If the pump fails the tests, press PRESSURIZE and use your desired leak detection method to survey the pump. If the pump is failing to reach the desired vacuum, it may help to flush the pump with ethanol to remove residual water or organic solvents. To flush the pump, press VENT, toggle the Waste Mode switch to the LIQUID WASTE position, and connect the gas supply line to a syringe barrel containing 5–10 mL of 100% ethanol. Press VACUUM to allow the pump to suction the solvent, then press HOLD and reconnect the gas supply line to the pump’s inlet port. Repeat the testing to reassess the pump’s tightness. If the pump still fails to meet the acceptance criteria, it should be rebuilt. Once the tests are complete, press VENT to equalize the pump and atmospheric pressures, exit the logger application, turn the Testbed off, and disconnect the pump.

The steps above are illustrated in detail in the User Manual included in the Supplementary Materials section.

3.2. Maintenance

Circulate inert gas through the Testbed’s fluidic circuit after exposure to aggressive solvents during cycling and testing. With no pump on the Testbed, verify that the waste selector is in the GAS WASTE position, and use a push-in coupling to join the lines previously connected to the pump. Press CYCLE and let gas flow. Press HOLD and place a container under the liquid waste port on the rear of the Testbed. Move the waste mode selector to the LIQUID WASTE position. Press CYCLE and let the gas flow for 5 min. Disconnect the main inert gas supply line, move the switch in the power entry module to the OFF position, and unplug the Testbed.

Once a year, the Testbed undergoes a series of preventive maintenance tasks:

• Tubing is replaced;
• Fittings and their rubber seals are inspected for wear;
• Valves are disassembled and their internals checked;
• Pressure sensor readings are checked against a NIST-certified gauge. The sensor is not calibrated unless the difference is greater than 10%. (It was not deemed necessary to calibrate yearly because it is not a critical process and the pump will eventually be used on a synthesis module with a calibrated sensor.)

4. Discussions

We believe the Testbed is a valuable tool for the maintenance of laboratory vacuum pumps. Particularly in radiochemistry production facilities, where radiosynthesizer downtime has severe consequences and scheduled downtime is treasured. As presented, the Testbed is compatible with the three most common radiosynthesizer vacuum pumps.

It has not only been used to certify more than a dozen rebuilt pumps but also for screening defective new units prior to installation. On one occasion, it revealed a leak from the sealing compound around the fittings of a brand-new pump that had been in storage for close to a year. This event also uncovered the fittings mismatch discussed in the Supplementary Materials. With a calibrated pressure sensor, the Testbed could also be used during the commissioning and preventive maintenance of radiosynthesizers by the manufacturer’s field service engineers.
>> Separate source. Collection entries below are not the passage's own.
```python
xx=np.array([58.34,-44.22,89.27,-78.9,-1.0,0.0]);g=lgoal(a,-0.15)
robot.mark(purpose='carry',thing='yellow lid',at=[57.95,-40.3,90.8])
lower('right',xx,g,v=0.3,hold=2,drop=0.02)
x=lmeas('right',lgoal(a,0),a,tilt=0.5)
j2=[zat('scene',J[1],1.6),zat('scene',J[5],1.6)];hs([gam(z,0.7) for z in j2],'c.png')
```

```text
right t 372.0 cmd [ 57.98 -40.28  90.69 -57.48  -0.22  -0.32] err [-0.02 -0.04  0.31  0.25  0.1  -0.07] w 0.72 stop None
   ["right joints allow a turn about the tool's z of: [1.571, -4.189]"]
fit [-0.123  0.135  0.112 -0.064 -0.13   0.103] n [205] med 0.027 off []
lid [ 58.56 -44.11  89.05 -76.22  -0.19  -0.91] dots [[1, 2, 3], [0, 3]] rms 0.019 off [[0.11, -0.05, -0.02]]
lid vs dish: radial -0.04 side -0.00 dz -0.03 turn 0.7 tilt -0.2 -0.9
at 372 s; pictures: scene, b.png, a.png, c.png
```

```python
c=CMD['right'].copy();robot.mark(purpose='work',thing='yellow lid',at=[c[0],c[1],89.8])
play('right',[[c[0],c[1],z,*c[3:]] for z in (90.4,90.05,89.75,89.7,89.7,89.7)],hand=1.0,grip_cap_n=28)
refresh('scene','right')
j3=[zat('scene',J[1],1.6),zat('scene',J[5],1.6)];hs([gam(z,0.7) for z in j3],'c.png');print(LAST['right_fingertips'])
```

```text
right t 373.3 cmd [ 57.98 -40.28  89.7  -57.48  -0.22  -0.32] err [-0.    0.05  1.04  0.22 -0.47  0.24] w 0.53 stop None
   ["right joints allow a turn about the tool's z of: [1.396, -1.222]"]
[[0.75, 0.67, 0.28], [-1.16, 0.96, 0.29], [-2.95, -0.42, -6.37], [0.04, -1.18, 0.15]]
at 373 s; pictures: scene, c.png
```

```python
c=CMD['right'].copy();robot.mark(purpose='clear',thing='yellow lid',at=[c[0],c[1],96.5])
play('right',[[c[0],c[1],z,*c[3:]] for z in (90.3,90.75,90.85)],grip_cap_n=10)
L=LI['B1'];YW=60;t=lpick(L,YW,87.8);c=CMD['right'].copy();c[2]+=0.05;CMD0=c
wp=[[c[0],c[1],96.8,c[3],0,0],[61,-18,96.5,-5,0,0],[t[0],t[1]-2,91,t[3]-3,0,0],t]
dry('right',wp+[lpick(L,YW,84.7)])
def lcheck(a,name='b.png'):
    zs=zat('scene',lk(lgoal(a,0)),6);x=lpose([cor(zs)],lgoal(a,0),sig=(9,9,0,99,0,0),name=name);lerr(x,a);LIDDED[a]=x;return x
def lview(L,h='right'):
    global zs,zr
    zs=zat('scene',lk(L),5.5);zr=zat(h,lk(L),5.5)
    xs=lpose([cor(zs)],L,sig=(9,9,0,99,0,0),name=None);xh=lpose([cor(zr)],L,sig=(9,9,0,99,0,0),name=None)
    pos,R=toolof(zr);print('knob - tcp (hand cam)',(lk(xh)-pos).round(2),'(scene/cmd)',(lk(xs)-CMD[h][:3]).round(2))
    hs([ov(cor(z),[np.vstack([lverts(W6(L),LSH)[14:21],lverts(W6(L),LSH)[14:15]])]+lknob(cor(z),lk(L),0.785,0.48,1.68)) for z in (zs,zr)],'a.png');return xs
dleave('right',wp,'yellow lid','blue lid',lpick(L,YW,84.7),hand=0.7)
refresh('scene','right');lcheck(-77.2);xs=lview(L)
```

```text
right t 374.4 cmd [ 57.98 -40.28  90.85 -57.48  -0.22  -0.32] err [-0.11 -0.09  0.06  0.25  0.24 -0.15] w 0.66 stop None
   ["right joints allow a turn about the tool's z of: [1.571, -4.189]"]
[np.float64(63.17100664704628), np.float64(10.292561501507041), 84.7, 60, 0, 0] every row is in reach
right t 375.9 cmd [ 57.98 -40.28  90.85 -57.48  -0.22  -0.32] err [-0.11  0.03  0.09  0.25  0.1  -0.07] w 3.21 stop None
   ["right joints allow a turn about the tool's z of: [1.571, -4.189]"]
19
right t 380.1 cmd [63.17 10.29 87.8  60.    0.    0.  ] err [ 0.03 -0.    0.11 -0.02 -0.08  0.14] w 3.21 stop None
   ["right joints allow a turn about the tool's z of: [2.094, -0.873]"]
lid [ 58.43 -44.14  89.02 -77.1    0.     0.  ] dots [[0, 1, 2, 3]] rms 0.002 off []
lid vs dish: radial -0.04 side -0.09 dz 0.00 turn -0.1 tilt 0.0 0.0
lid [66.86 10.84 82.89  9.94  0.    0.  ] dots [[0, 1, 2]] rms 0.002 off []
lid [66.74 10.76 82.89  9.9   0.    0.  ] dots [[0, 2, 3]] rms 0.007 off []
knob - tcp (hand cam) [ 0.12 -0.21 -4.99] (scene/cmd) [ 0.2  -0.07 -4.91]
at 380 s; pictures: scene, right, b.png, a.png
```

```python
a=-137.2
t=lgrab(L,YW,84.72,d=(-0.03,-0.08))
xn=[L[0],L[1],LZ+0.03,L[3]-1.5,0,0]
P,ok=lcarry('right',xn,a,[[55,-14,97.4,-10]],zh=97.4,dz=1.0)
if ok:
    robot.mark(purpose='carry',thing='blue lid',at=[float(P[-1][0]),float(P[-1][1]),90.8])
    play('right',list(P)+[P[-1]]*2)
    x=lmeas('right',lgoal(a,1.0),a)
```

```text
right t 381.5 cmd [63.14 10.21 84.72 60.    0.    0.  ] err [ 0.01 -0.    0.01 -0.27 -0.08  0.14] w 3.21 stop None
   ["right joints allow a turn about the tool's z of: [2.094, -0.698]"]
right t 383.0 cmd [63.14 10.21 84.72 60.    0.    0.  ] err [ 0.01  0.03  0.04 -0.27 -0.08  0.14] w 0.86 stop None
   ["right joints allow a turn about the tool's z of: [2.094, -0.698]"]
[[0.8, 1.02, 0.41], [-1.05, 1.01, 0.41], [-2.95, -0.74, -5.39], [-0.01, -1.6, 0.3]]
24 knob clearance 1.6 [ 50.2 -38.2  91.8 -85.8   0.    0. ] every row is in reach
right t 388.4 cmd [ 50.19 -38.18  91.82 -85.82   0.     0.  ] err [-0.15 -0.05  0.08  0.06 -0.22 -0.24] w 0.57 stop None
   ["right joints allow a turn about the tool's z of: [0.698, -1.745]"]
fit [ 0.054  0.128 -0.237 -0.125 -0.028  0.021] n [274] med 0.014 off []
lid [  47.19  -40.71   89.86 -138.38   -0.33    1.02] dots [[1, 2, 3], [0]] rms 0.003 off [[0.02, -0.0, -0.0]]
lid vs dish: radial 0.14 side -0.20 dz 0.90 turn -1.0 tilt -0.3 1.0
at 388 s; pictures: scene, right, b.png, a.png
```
Furthermore, it could be used to validate a computational fluid dynamics simulation (CFD) model to investigate the conditions that cause cavitation [8]. Radiosynthesizer and pump manufacturers could use such a model to design fluidic systems and pumps that prevent cavitation, thus extending the service intervals of their equipment.

In conclusion, the return on investment is significant and more than justifies the material and labor costs to develop the Testbed, even before accounting for the accidental damage to the module due to using it as a pump testing platform. For example, the IBA list price at the time of writing of a rebuild kit for the KNF 84.3 ANDC is USD 337.56 and a brand-new pump costs USD 3,424,55. This instrument has become an essential tool in our facility for the repair and maintenance of radiosynthesizer pumps.